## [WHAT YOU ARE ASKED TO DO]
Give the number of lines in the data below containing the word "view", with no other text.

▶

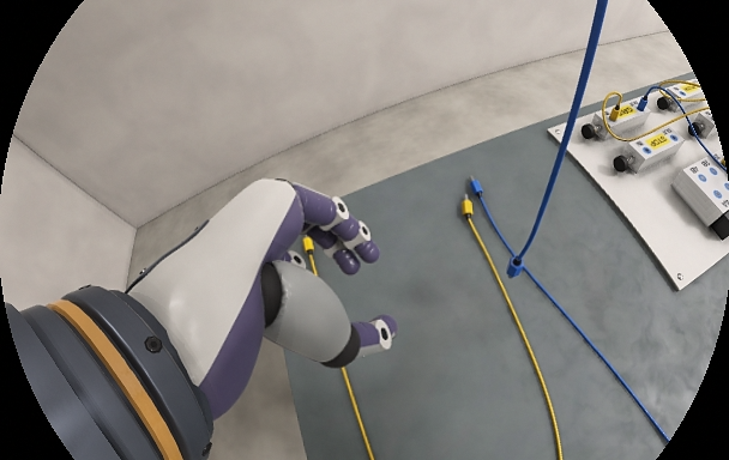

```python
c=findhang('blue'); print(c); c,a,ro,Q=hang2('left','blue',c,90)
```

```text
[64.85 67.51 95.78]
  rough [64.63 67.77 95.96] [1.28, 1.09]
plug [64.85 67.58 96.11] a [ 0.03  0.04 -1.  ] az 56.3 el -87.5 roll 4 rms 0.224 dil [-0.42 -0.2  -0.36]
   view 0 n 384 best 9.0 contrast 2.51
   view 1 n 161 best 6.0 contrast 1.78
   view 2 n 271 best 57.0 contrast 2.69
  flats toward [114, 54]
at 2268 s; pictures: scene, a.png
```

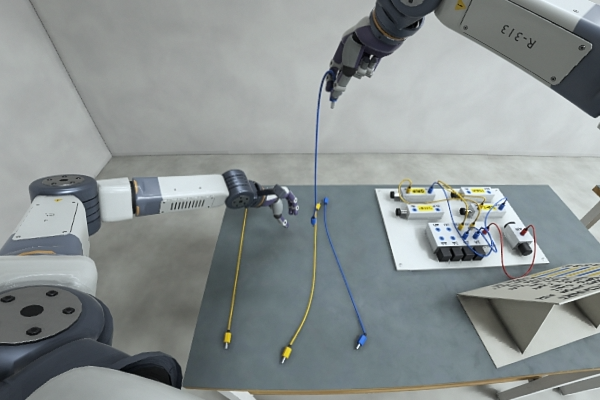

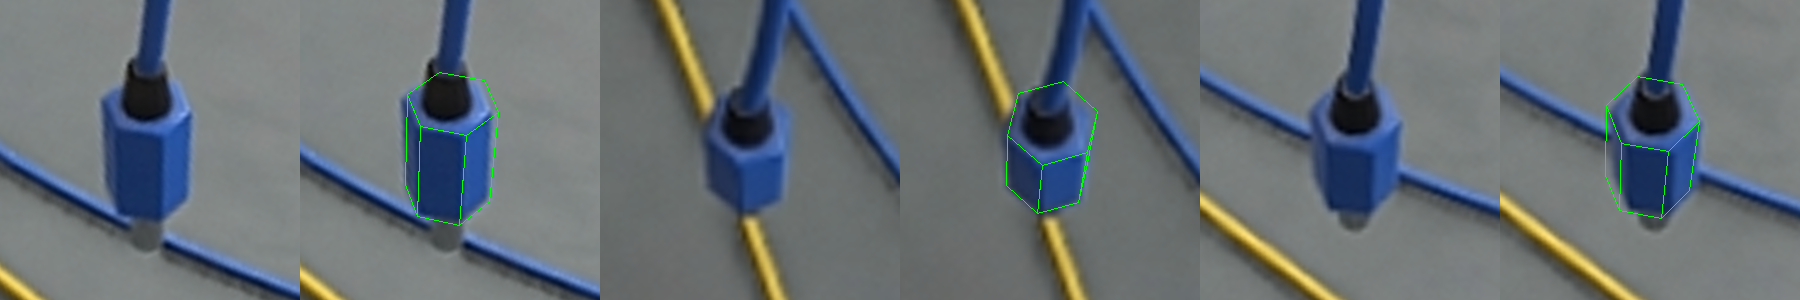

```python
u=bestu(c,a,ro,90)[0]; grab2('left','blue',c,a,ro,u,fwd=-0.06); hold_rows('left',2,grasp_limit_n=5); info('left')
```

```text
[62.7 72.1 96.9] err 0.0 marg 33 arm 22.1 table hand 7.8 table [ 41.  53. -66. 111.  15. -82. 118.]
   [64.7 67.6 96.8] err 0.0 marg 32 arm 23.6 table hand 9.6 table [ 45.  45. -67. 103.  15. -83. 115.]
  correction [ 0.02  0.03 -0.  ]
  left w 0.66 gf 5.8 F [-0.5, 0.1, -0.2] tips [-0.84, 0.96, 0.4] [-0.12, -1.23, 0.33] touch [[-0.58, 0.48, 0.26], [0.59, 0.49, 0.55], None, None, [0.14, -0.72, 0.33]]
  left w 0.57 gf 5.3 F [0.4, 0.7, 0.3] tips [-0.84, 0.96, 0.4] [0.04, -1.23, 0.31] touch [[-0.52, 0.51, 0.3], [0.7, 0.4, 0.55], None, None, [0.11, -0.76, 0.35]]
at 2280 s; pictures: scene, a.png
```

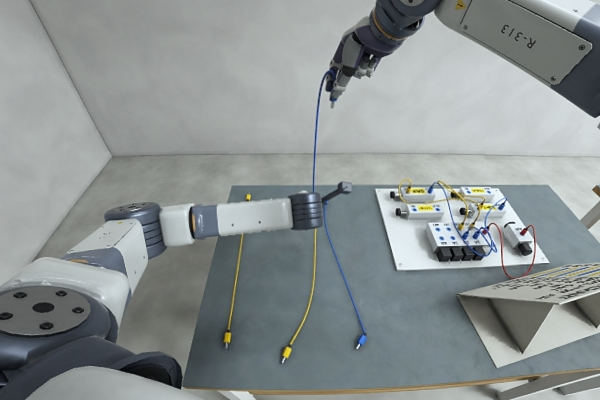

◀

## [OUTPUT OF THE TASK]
3